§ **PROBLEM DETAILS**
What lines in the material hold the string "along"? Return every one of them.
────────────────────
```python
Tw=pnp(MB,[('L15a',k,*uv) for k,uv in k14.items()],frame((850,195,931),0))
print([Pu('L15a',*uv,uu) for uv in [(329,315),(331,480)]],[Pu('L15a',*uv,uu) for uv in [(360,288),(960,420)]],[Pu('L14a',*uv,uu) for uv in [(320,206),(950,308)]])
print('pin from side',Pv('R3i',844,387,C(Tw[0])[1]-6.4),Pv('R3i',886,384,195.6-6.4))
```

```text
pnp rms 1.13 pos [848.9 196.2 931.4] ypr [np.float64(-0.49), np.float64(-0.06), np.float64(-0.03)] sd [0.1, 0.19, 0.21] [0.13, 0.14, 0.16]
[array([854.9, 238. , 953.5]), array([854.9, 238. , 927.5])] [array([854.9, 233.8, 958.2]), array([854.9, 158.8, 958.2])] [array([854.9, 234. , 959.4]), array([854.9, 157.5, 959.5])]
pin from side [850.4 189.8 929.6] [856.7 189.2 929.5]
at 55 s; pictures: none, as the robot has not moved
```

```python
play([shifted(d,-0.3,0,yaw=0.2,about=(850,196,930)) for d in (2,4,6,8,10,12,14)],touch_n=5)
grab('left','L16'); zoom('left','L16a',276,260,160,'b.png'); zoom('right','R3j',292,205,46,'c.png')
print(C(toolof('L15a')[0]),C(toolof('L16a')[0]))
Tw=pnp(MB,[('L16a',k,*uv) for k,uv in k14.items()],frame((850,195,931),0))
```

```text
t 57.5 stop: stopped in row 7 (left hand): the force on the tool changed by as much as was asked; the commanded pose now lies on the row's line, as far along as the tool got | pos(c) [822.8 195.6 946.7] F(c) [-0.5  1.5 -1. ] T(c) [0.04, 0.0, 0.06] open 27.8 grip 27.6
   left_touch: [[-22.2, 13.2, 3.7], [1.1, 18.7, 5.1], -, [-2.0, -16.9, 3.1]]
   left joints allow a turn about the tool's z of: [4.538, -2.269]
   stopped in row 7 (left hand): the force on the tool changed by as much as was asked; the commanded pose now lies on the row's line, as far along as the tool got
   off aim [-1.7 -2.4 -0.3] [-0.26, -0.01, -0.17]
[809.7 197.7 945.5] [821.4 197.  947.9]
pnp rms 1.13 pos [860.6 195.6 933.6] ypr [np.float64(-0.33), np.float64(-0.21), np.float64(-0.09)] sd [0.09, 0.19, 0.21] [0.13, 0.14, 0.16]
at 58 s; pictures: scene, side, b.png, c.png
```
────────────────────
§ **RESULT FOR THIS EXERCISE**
t 57.5 stop: stopped in row 7 (left hand): the force on the tool changed by as much as was asked; the commanded pose now lies on the row's line, as far along as the tool got | pos(c) [822.8 195.6 946.7] F(c) [-0.5  1.5 -1. ] T(c) [0.04, 0.0, 0.06] open 27.8 grip 27.6
   stopped in row 7 (left hand): the force on the tool changed by as much as was asked; the commanded pose now lies on the row's line, as far along as the tool got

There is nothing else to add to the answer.